5. Il résulte de l'instruction que si le positionnement d'un échafaudage, à compter de septembre 2017 et jusqu'en août 2019, au droit de la façade Victoria, a rendu très difficilement exploitable la terrasse de l'établissement " le dernier bar avant la fin du monde ", celle-ci a pu continuer d'être utilisée ponctuellement, notamment pour accueillir les clients fumeurs, ainsi que la société le fait elle-même valoir, et comme en atteste le fait qu'elle a continué à s'acquitter de la redevance domaniale se rapportant au droit d'occupation du domaine public qui lui a été accordé par la Ville de Paris. A ce titre, la société n'allègue pas qu'elle aurait sollicité après de la Ville de Paris une suspension du paiement de la redevance à défaut pour elle de pouvoir exploiter la terrasse et que cela lui aurait été refusé. Surtout, la société n'apporte aucun élément permettant de préciser le préjudice économique en lien avec le fait de ne pas pouvoir utiliser tout ou partie de la terrasse, alors que, d'une part, selon les informations qui figurent dans le dossier de demande d'indemnisation, celle-ci peut en principe accueillir au maximum 36 places assises, contre 128 places à l'intérieur de l'établissement et, d'autre part, l'activité de restauration en terrasse à laquelle la société indique avoir renoncé en journée présentait nécessairement, eu égard aux stipulations de l'article 3 du bail signé entre la société et la Ville de Paris le 29 septembre 2006, tel qu'amendé le 31 mai 2012, un caractère accessoire.
6. Par ailleurs, ainsi que le tribunal administratif de Paris l'a relevé aux points 6 et 7 du jugement attaqué, si l'accès des clients et des fournisseurs a été rendu plus difficile, l'établissement " le dernier bar avant la fin du monde " est resté accessible depuis l'avenue Victoria. De même, malgré le positionnement des algécos installés dès septembre 2017, pour partie en face de l'établissement et l'impactant nécessairement, celui-ci est demeuré visible.
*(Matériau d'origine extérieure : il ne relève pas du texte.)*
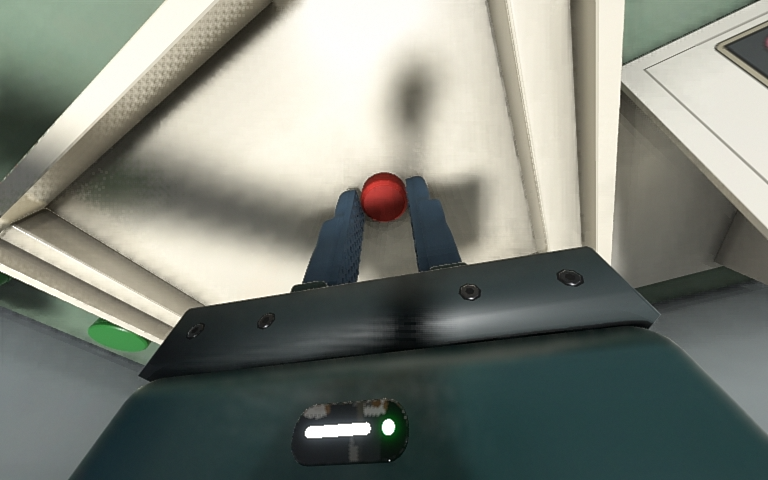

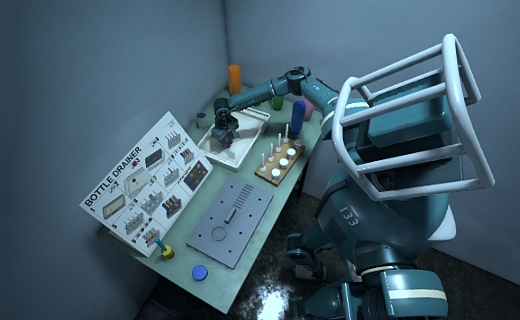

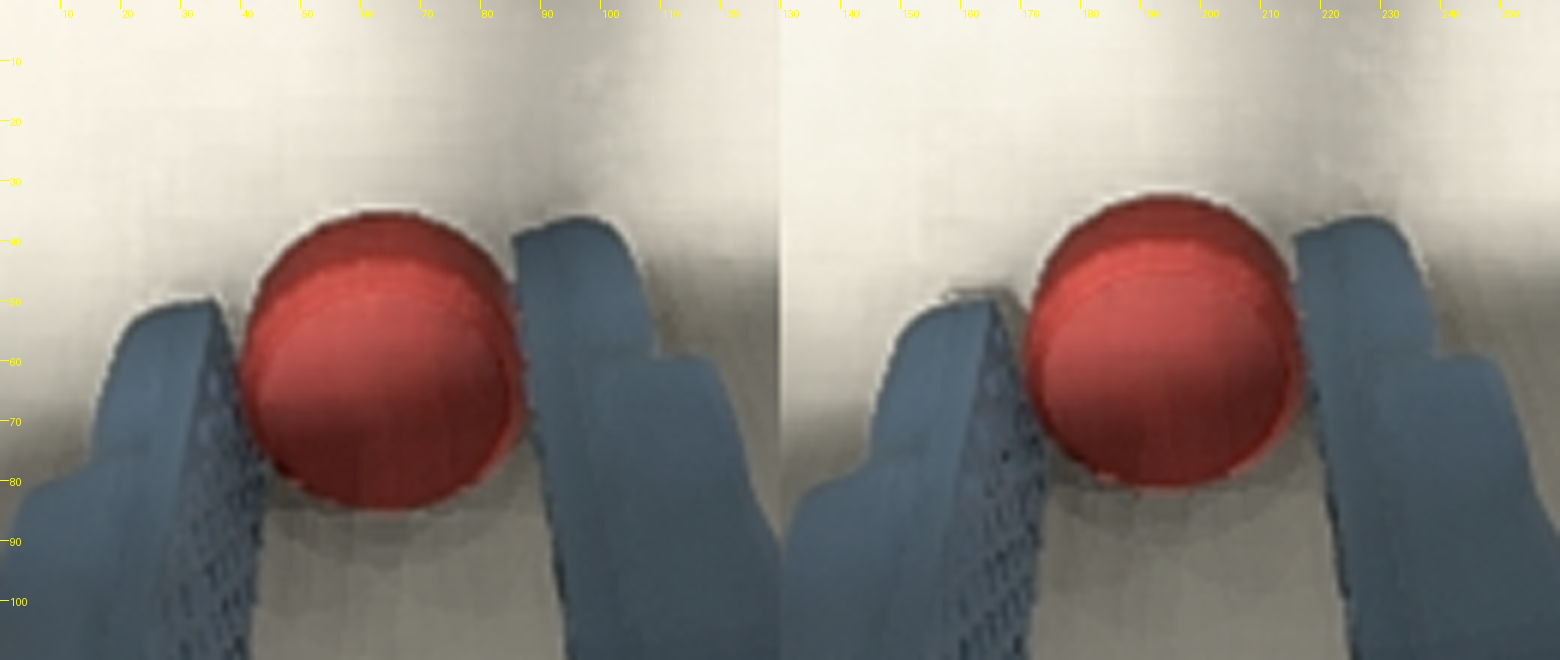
Outre le fait qu'une signalisation a été mise en place par la ville depuis la place du Châtelet pour indiquer que les commerces de la rue Victoria restaient ouverts, l'enseigne du " dernier bar avant la fin du monde " est également restée visible depuis le trottoir de l'avenue Victoria le desservant ainsi qu'il ressort des pièces du dossier. Pour les piétons situés sur le trottoir d'en face, une signalétique a également été mise en place sur l'échafaudage de chantier par la Ville de Paris.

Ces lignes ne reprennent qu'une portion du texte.